Was dies in der Praxis für künftige Polizeieinsätze rund um die Heimpiele des F.C. Hansa bedeutet, lässt sich zum gegenwärtigen Zeitpunkt noch nicht voraussagen. Das Heimspiel gegen den 1. F.C. Magdeburg, bei welchem nicht gekennzeichnete Berliner Polizisten in den Umlauf der Südtribüne eindrangen und so maßgeblich zu einer Eskalation der Situation in der Halbzeitpause am Rolltor beitrugen, zeigte jedenfalls schon mal, wie es nicht sein sollte.
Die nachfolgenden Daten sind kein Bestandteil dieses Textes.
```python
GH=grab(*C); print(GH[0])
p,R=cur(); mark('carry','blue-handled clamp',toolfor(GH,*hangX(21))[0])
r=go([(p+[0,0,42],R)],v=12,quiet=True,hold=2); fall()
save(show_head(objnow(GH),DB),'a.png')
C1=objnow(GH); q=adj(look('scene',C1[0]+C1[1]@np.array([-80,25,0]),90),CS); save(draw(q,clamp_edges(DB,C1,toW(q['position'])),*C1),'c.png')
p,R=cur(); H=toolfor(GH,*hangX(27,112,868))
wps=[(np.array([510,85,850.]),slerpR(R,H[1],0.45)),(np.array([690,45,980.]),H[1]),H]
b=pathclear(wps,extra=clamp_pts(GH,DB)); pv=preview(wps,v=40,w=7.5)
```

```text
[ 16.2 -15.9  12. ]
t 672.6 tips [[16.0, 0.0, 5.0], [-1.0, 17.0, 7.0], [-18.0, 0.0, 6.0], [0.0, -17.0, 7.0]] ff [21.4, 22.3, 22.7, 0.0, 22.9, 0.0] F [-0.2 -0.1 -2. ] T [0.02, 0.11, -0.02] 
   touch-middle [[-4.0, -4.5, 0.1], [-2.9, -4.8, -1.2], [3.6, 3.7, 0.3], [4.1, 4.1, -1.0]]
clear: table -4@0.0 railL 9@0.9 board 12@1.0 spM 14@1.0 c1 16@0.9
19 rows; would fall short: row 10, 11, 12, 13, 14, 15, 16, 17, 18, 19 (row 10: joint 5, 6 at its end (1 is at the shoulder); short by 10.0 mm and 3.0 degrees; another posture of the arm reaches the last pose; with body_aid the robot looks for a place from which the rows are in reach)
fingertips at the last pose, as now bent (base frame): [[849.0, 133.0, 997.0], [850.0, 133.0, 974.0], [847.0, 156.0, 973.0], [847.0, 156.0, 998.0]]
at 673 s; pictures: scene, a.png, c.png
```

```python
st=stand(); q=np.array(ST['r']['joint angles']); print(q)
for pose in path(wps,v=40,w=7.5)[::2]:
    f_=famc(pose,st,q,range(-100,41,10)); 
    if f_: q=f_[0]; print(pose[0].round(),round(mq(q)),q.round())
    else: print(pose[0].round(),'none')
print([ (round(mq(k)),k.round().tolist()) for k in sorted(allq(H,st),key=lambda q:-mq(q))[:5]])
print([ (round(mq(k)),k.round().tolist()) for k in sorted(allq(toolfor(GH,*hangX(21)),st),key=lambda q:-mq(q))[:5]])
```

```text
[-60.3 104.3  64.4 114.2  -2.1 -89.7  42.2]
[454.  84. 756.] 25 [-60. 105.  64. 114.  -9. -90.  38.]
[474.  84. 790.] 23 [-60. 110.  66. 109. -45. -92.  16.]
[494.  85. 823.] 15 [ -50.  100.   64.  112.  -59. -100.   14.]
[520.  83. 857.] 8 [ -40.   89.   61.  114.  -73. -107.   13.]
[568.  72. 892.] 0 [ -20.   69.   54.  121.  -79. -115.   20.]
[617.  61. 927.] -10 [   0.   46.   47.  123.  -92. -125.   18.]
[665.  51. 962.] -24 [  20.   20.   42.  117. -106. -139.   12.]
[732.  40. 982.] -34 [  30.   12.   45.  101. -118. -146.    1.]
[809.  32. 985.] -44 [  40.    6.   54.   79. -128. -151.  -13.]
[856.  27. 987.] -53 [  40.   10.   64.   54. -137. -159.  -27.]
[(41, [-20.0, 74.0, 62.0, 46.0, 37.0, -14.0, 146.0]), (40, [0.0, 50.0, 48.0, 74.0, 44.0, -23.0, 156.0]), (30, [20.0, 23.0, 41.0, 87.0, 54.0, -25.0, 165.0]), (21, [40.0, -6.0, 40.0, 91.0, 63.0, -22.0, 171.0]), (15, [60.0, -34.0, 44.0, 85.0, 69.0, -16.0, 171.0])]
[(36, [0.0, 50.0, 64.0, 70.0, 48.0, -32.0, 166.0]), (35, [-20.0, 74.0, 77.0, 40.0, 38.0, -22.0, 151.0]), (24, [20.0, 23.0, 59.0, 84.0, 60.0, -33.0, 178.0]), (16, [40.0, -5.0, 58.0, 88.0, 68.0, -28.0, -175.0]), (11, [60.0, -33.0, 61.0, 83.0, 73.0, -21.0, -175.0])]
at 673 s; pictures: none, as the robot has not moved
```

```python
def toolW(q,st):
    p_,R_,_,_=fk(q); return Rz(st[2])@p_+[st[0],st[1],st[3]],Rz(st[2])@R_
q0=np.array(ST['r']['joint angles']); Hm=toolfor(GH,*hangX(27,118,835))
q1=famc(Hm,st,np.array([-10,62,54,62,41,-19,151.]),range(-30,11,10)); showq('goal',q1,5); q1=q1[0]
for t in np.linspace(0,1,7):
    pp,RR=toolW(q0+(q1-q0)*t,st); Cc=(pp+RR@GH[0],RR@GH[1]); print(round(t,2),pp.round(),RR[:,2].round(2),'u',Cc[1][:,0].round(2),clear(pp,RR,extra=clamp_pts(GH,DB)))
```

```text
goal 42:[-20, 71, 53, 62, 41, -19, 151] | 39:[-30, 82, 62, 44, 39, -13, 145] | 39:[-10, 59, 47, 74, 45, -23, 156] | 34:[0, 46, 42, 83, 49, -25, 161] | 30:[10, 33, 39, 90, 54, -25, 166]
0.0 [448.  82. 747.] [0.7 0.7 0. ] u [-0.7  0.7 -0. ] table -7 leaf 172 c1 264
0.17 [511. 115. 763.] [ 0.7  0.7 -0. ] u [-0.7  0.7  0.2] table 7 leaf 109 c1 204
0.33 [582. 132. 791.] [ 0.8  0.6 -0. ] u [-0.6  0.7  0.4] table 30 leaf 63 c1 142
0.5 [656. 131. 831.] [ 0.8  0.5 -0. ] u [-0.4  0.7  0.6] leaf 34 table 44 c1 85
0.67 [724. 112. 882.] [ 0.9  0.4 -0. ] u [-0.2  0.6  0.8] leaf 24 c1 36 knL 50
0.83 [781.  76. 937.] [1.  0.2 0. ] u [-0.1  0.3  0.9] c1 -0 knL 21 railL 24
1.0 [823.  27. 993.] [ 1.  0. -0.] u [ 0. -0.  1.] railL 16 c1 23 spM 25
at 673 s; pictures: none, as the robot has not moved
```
Wird die Kennzeichnungspflicht dadurch ausgehebelt, dass in kritischen Situationen Beamte von Polizeien, die nicht dem Land Mecklenburg-Vorpommern unterstellt sind, eingesetzt werden, um im Zweifel die Strafverfolgung von Verfehlungen der Polizei zu erschweren, ist dies sicher weder im Sinne der seit Jahresbeginn geltenden Verwaltungsvorschrift, noch des Bürgers.